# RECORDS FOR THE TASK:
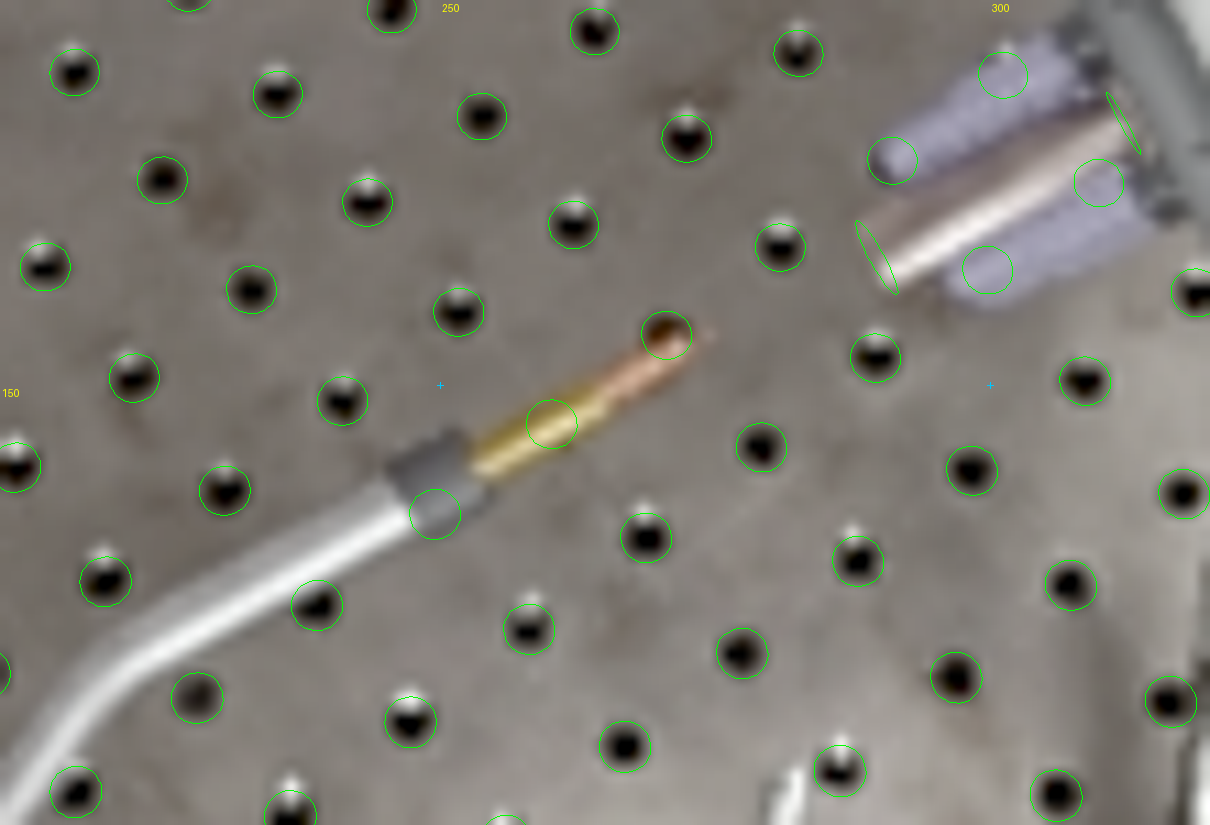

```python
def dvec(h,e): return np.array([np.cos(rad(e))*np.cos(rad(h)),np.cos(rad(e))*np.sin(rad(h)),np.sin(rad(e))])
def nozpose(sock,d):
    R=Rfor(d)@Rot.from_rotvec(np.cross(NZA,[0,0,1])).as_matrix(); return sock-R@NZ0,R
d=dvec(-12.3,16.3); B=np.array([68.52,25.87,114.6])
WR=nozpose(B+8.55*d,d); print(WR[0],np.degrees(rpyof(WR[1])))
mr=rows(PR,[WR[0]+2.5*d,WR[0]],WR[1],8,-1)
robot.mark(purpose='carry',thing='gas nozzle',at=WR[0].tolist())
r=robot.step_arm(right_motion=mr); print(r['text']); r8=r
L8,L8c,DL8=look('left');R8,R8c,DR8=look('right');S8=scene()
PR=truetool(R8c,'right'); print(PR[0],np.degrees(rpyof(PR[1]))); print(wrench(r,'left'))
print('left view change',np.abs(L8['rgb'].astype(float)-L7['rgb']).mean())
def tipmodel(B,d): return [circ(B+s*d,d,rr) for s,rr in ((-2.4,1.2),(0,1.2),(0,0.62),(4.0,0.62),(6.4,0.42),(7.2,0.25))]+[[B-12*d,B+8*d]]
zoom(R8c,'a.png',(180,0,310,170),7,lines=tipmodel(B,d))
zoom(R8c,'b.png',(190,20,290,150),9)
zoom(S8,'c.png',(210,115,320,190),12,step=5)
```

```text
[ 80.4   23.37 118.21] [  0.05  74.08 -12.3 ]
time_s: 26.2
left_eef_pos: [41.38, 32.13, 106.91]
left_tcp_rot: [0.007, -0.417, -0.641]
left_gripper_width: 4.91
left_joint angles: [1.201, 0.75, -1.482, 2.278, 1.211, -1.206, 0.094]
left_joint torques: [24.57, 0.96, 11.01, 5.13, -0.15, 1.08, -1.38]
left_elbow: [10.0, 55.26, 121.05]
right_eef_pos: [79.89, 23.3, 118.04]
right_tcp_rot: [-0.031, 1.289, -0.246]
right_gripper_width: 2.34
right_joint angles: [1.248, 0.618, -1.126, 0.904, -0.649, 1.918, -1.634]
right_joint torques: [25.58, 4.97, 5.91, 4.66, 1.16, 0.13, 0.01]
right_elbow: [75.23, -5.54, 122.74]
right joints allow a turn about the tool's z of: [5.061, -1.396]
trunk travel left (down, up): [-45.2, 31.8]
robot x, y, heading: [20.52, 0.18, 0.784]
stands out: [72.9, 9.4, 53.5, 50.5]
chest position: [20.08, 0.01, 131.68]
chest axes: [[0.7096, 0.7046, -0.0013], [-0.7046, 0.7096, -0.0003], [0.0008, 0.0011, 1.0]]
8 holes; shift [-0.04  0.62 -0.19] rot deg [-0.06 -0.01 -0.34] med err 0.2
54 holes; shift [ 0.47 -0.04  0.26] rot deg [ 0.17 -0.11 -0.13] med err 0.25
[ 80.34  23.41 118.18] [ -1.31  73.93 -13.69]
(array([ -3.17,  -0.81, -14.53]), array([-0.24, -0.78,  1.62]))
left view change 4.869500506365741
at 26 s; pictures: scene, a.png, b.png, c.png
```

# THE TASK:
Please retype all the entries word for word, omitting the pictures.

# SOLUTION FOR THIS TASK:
```python
def dvec(h,e): return np.array([np.cos(rad(e))*np.cos(rad(h)),np.cos(rad(e))*np.sin(rad(h)),np.sin(rad(e))])
def nozpose(sock,d):
    R=Rfor(d)@Rot.from_rotvec(np.cross(NZA,[0,0,1])).as_matrix(); return sock-R@NZ0,R
d=dvec(-12.3,16.3); B=np.array([68.52,25.87,114.6])
WR=nozpose(B+8.55*d,d); print(WR[0],np.degrees(rpyof(WR[1])))
mr=rows(PR,[WR[0]+2.5*d,WR[0]],WR[1],8,-1)
robot.mark(purpose='carry',thing='gas nozzle',at=WR[0].tolist())
r=robot.step_arm(right_motion=mr); print(r['text']); r8=r
L8,L8c,DL8=look('left');R8,R8c,DR8=look('right');S8=scene()
PR=truetool(R8c,'right'); print(PR[0],np.degrees(rpyof(PR[1]))); print(wrench(r,'left'))
print('left view change',np.abs(L8['rgb'].astype(float)-L7['rgb']).mean())
def tipmodel(B,d): return [circ(B+s*d,d,rr) for s,rr in ((-2.4,1.2),(0,1.2),(0,0.62),(4.0,0.62),(6.4,0.42),(7.2,0.25))]+[[B-12*d,B+8*d]]
zoom(R8c,'a.png',(180,0,310,170),7,lines=tipmodel(B,d))
zoom(R8c,'b.png',(190,20,290,150),9)
zoom(S8,'c.png',(210,115,320,190),12,step=5)
```

```text
[ 80.4   23.37 118.21] [  0.05  74.08 -12.3 ]
time_s: 26.2
left_eef_pos: [41.38, 32.13, 106.91]
left_tcp_rot: [0.007, -0.417, -0.641]
left_gripper_width: 4.91
left_joint angles: [1.201, 0.75, -1.482, 2.278, 1.211, -1.206, 0.094]
left_joint torques: [24.57, 0.96, 11.01, 5.13, -0.15, 1.08, -1.38]
left_elbow: [10.0, 55.26, 121.05]
right_eef_pos: [79.89, 23.3, 118.04]
right_tcp_rot: [-0.031, 1.289, -0.246]
right_gripper_width: 2.34
right_joint angles: [1.248, 0.618, -1.126, 0.904, -0.649, 1.918, -1.634]
right_joint torques: [25.58, 4.97, 5.91, 4.66, 1.16, 0.13, 0.01]
right_elbow: [75.23, -5.54, 122.74]
right joints allow a turn about the tool's z of: [5.061, -1.396]
trunk travel left (down, up): [-45.2, 31.8]
robot x, y, heading: [20.52, 0.18, 0.784]
stands out: [72.9, 9.4, 53.5, 50.5]
chest position: [20.08, 0.01, 131.68]
chest axes: [[0.7096, 0.7046, -0.0013], [-0.7046, 0.7096, -0.0003], [0.0008, 0.0011, 1.0]]
8 holes; shift [-0.04  0.62 -0.19] rot deg [-0.06 -0.01 -0.34] med err 0.2
54 holes; shift [ 0.47 -0.04  0.26] rot deg [ 0.17 -0.11 -0.13] med err 0.25
[ 80.34  23.41 118.18] [ -1.31  73.93 -13.69]
(array([ -3.17,  -0.81, -14.53]), array([-0.24, -0.78,  1.62]))
left view change 4.869500506365741
at 26 s; pictures: scene, a.png, b.png, c.png
```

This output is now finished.